01/04/10 par  |  publié dans : Cinéma, DVDs | Tags :

« La maison brûle et nous regardons ailleurs ». Ca vous dit quelque chose ? Le slogan d’une pub pour un gel douche ? Pas loin, puisque c’est la phrase d’ouverture d’un discours écrit par Nicolas Hulot pour Jacques Chirac à l’occasion du IIIe Sommet de la terre à Johannesburg en 2002. Aujourd’hui la maison doit être réduite en cendres, et celles-ci envolées dans le vent – chargé de pollution.

« C’est la cata, c’est la cata… »

Les principaux désastres écologiques survenus depuis la fin de la Seconde Guerre mondiale sont Ces catastrophes qui changèrent le monde de Virginie Linhart (la fille de Robert, l’auteur du prodigieux bouquin L’établi) et Alice Le Roy, disponible en DVD. La douceur de la voix d’Emma de Caunes, qui commente le montage, y tranche avec l’horreur des images qui nous sont présentées. Certaines bien connues, comme l’explosion de la centrale nucléaire de Tchernobyl, de l’usine de pesticides d’Union Carbide à Bhopal en Inde en 1984, la déforestation à grande échelle ou les marées noires à répétition depuis celle du Torrey Canion en 1967 au large des côtes libériennes. D’autres le sont beaucoup moins, tel l’épisode du smog londonien de 1952 – causé par l’utilisation d’un charbon de mauvaise qualité, celui-ci a provoqué plus de 12 000 morts-, les ravages sanitaires causés par le pesticide DDT aux Etats-Unis, ou encore la pollution au mercure de la baie japonaise de Minamata, et dont la consommation de poissons a provoqué de nombreux cas de saturnisme.

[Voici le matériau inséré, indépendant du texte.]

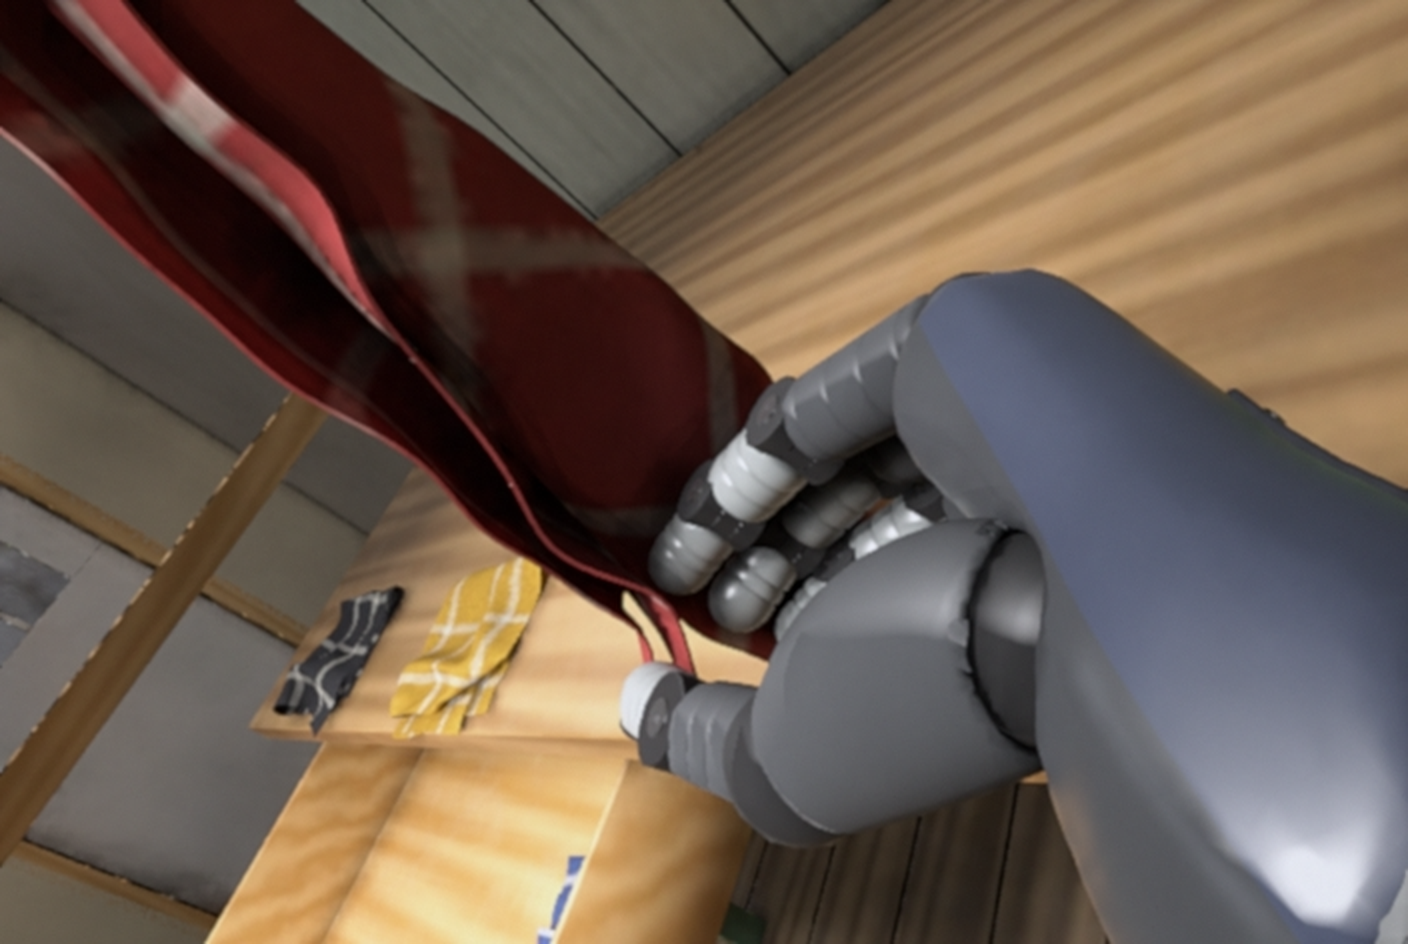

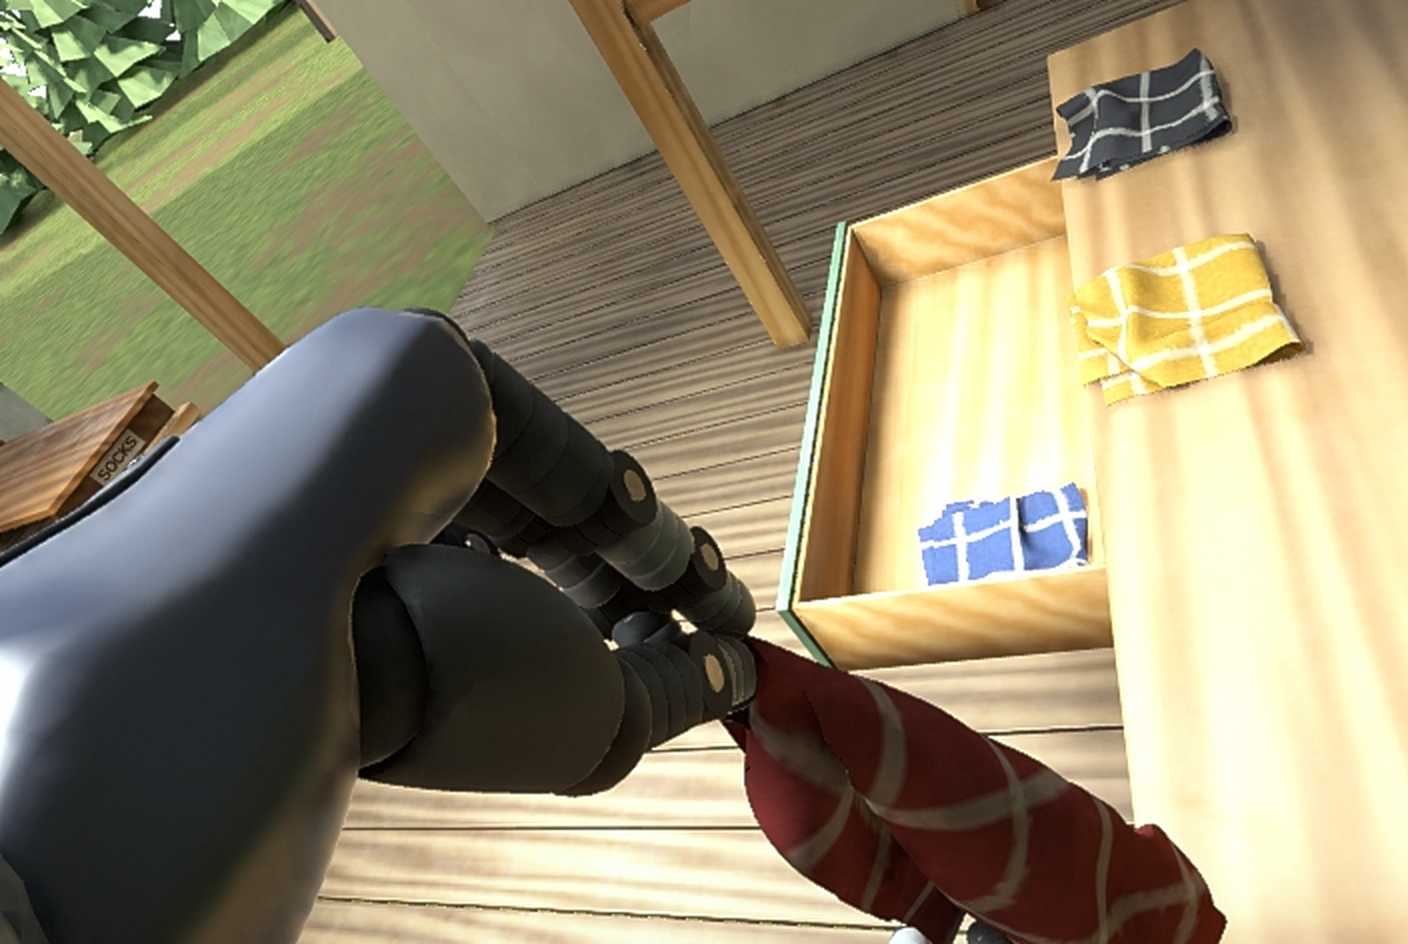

L’objectif du film n’est cependant pas de nous miner le moral pour de bon (sadisme inutile). Mais, au contraire, de nous montrer que ces différents événements ne résultent pas de la fatalité – « zut, j’ai fait péter le réacteur atomique, c’est la faute à pas de bol… » – mais bien de décisions politiques et économiques, elles-mêmes indissociables de la quête effrénée du profit. J’entends déjà certains se dire : « oh là là, on connaît le refrain » ou « c’est bien gentil cette rengaine anticapitaliste, mais on ne fait pas d’omelette sans casser des oeufs. C’est la loi du progrès »… Mais justement, c’est peut-être là le problème : des mots comme « progrès », « croissance », « emploi » sont devenus de tels talismans à notre époque, des arguments massues pour justifier de toutes les injustices et autres comportements absurdes, dont on n’ose même plus interroger le sens. Et de s’interroger sur ce qui nous rend vraiment heureux (vaste question à laquelle je ne prétendrai pas répondre aujourd’hui – ni demain d’ailleurs…). Sans parler de la croyance absurde contenue dans le mot même d’« environnement », qui voudrait que celui-ci soit séparé de l’humain – car quand le premier morfle, le second en ressort rarement indemne.

Recycler… les angoisses

Mais en-deçà – ou au-delà, à vous de voir – de ces grandes considérations philosophiques, le film met également en lumière le cynisme de certains (ir)responsables dans ces différentes situations. Une fois les dégâts avérés, loin de chercher à les résoudre tels des pompiers pyromanes schizophrènes, ceux-ci préfèrent le plus souvent leur opposer un flagrant déni qui ne fait qu’aggraver le bilan… Quelqu’un a dit « amiante » ? Contrairement à ce qu’invite à penser le mythe de la liberté individuelle, le problème n’est pas à chercher dans la morale individuelle mais surtout dans les « structures » qui orientent les actions de tout un chacun. Dit en termes simples : c’est une affaire essentiellement politique. Où il s’agit d’avoir le courage d’adopter des règles suffisamment contraignantes, et de se donner le moyen de les faire respecter. Inutile de dire qu’on est en loin – ce n’est pas le dernier sommet de Copenhague qui le contredira.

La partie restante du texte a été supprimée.